За иллюзией единого языка скрывается богатый спектр реальных речевых практик или языковых игр. Язык имеет игровую динамику, его акты весьма подвижны и вариативны. Разнообразие жизненных ситуаций дает богатый репертуар языковых игр: отдавать и выполнять приказы, информировать о событии, ставить научный вопрос и находить ответ и т.п. Как и любая игра, язык подчиняется системе правил, задающих нормативные образцы и получающих в языковой практике вариативные отклонения. Вариантность усиливается еще и тем, что речевые акты дополняются неречевыми действиями: жестами, мимикой, телодвижениями. В театре жизни вербальный язык – не единственное действующее лицо, хотя и самый главный актер.
Языковые игры обнаруживают «семейное сходство». Речевые акты пересекаются друг с другом по причудливым траекториям. В ходе такого взаимодействия правила некоторых практик объединяются и начинают порождать общие смыслы. Так возникает «семейное сходство». Известно, что многие русские купцы (до революции 1917 года) занимались меценатством. Покровительство искусству породило особую языковую культуру, где уживались термины эстетики с лексикой торговли.

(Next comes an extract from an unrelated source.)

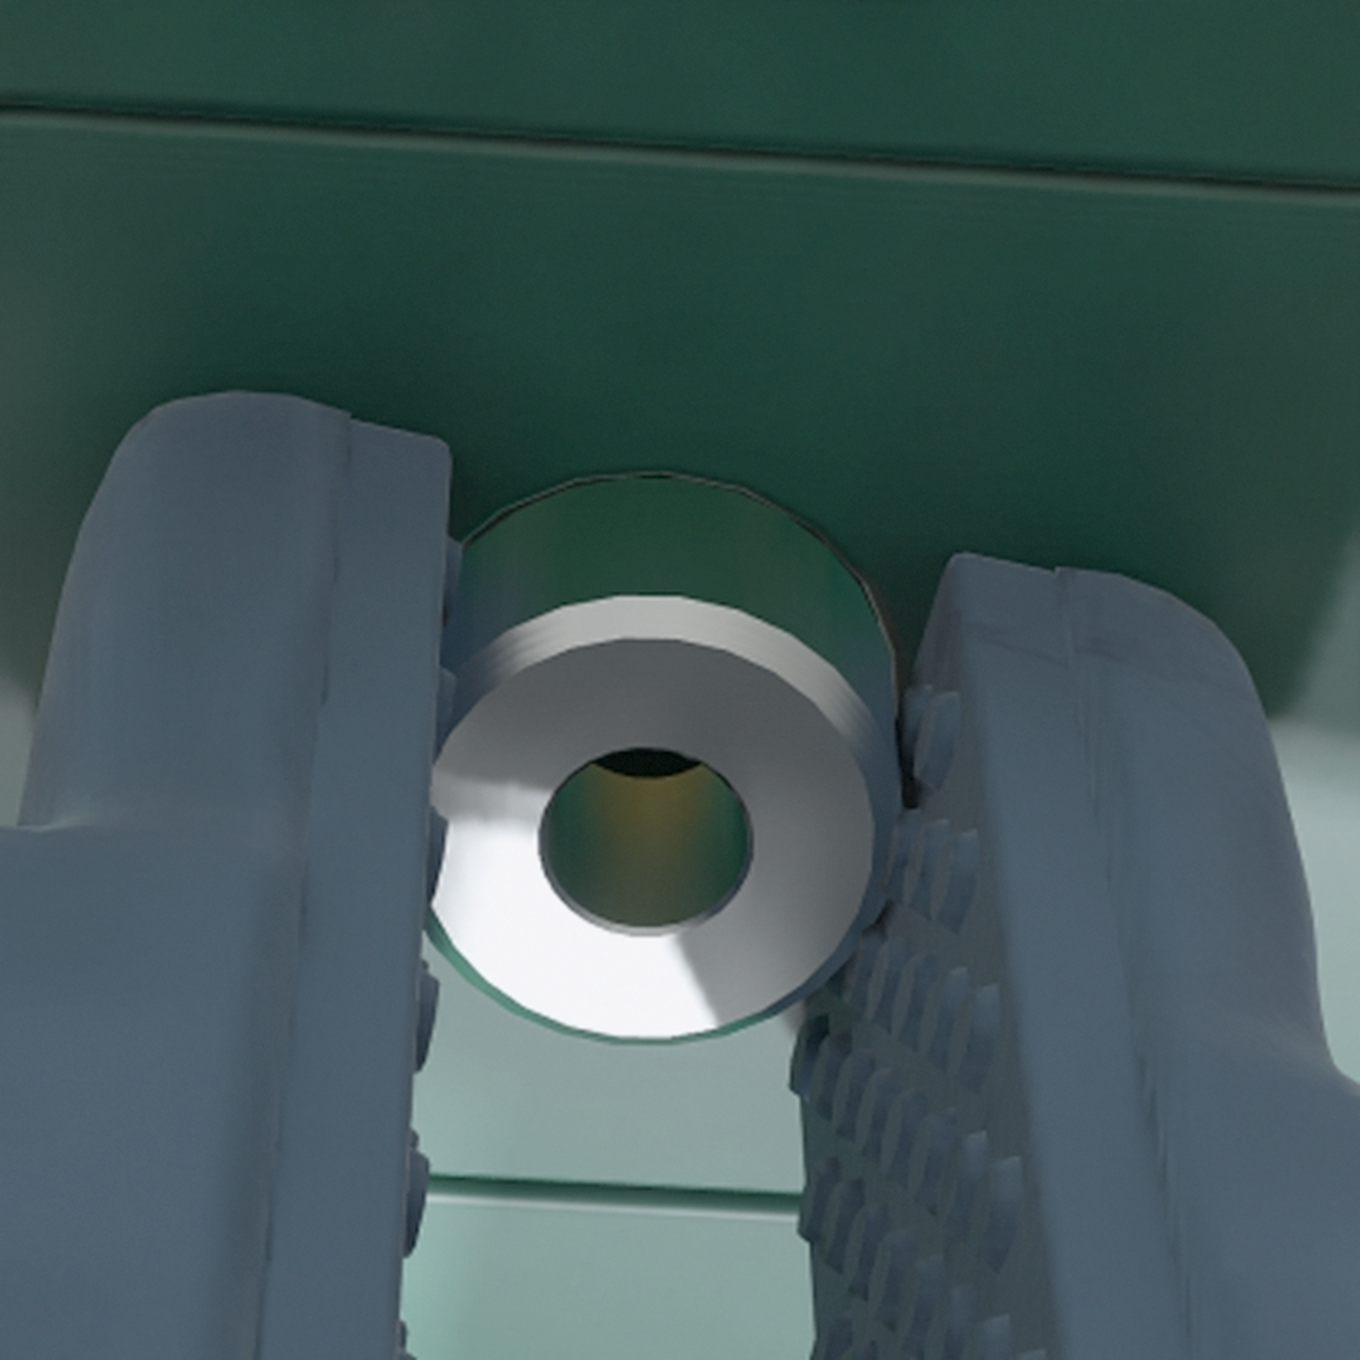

Дело философии – лечить языковые болезни. Многие философские учения являются продуктами смешения разных языковых игр. В плане познания они негативны, ибо дают смысловую путаницу. Существуют типичные философские болезни: а) считать некоторые слова именем псевдосущности («идеи» Платона, «абсолют» Гегеля и т.п.); б) за общими словами предполагать универсальную реальность («монады» Лейбница); в) реальным процессам предлагать неподходящие контексты употребления (в апориях Зенона механическое движение сведено к математической операции деления отрезка на части).
Традиционный философ похож на муху, которая попала в мухоловку. Ей надо указать выход из нее, что весьма похоже на излечение болезни. Приемы аналитической терапии: 1. Скрытую бессмыслицу следует представить явным абсурдом. 2. Заменять запутанные выражения ясными и последовательными суждениями. 3. Именования псевдосущностей заменять типичными употреблениями слов в естественном языке.
Итак, аналитическая философия внесла ценный вклад в рефлексию научной теории и языка науки.
Задания.
1. Как вы поняли идею Г. Фреге о том, что мышление ученого не властно над «мыслями»?
2. Какую идею А. Тарского использовал Б. Рассел для разрешения парадоксов теории множеств?
3. Сохранило ли перспективу предложение Рассела о логическом прояснении языка философии?
4. Можно ли философию раннего Л. Витгенштейна признать «наивным материализмом»?
5. К каким проблемам гуманитарных наук лучше всего применима витгенштейновская концепция языковых игр?